The following statement was submitted to the court by Coleman Nocks:
It is with the most profound sincerity that I acknowledge responsibility for the events that transpired both on, and in the immediate aftermath of, February 5th, 2010.
As an employee of Bugman Pest and Lawn, I was asked to again return to the home of Brenda and Nathan Toone to address a recurring vole infestation that I had treated two months prior. Upon returning to the address, I saw evidence that the infestation had worsened, causing significant damage to the lawn and surrounding property.
The treatment I had originally done involved setting up bait stations in the immediate area, filled with a passive poison called Ramik Brown. After seeing the new destruction, I made the decision to use Fumitoxin, a controlled substance containing Aluminum Phosphide, to proactively attack the burrows of the rodents that were living under the sidewalk in front of the home. My only consideration at the time was to care for our customer and rid them of a destructive rodent threat. I just wanted to fix the problem. Although it never entered my mind at the time, I realize now that my actions were negligent and careless.
A thorough investigation revealed that I am responsible for the hurt and loss caused to the Toone family. It was through my attempt to rid their yard of a rodent problem that the Toones were exposed to a dangerous substance. The weight of this tragic accident has had a great impact on my life. I have endured and am enduring periods of depression and anxiety, requiring the intervention of mental health professionals to help me cope with recurring episodes of insomnia and thoughts of suicide.

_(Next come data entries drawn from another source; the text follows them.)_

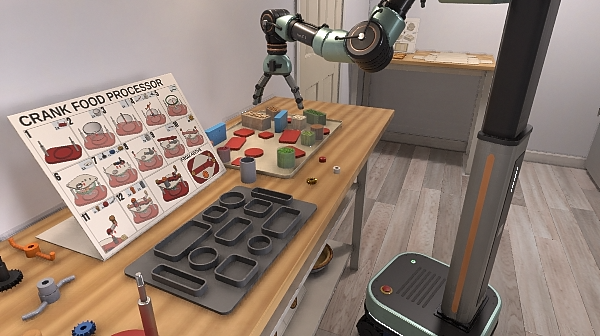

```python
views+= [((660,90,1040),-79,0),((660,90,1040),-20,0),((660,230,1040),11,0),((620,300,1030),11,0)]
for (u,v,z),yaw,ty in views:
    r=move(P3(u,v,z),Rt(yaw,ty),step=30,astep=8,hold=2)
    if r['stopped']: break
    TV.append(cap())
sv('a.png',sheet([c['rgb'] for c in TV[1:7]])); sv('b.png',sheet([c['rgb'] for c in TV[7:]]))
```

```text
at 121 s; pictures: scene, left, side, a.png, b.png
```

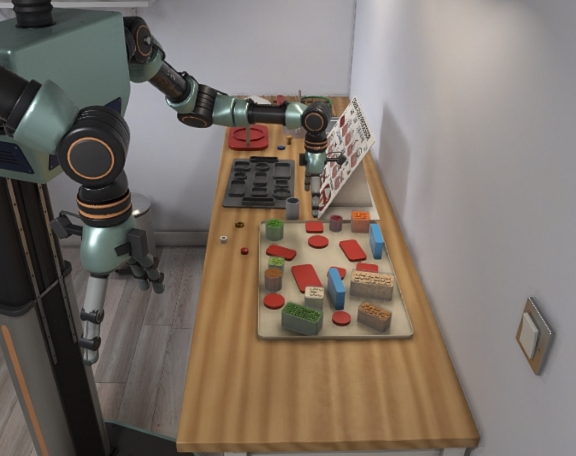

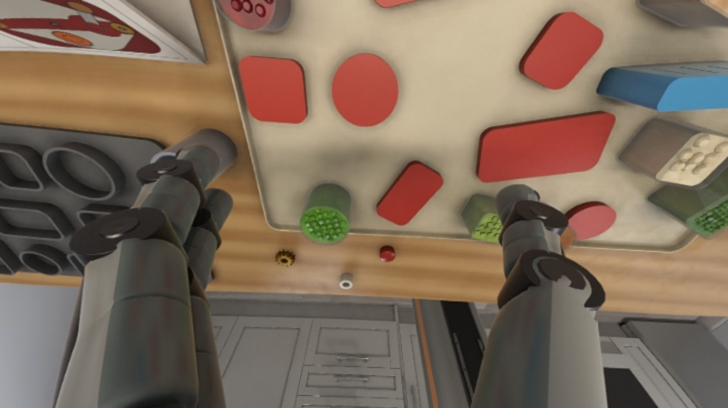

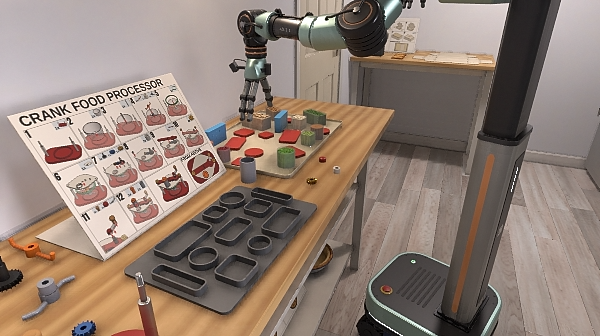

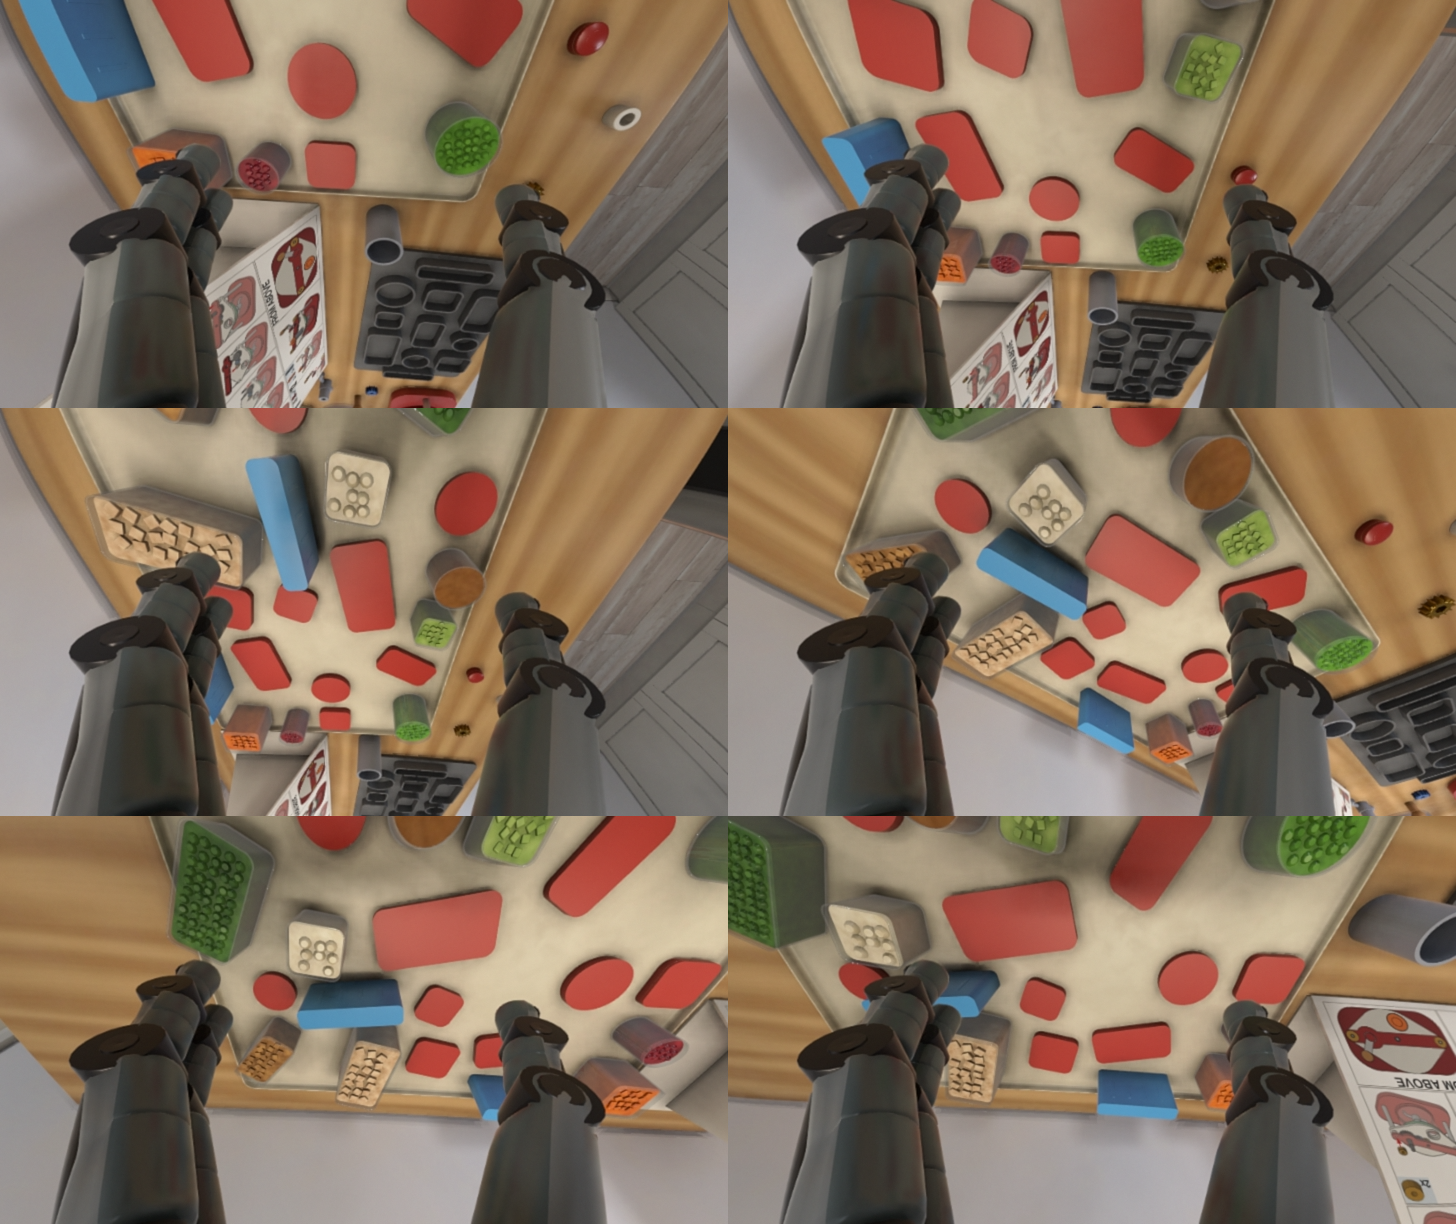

Having lost a child of my own many years ago, I feel a special sympathy and empathy for the loss suffered by the little girls' family.
Aside from the debt I owe to society, the most difficult thought is that I must stand before the Lord each day and at the hour of my death and explain to Him how I caused these two beautiful girls to be taken from their family. While I may eventually come to grips with the grief that I feel because of my actions, I know that I will never be able to fill the void in the hearts of the Toone family.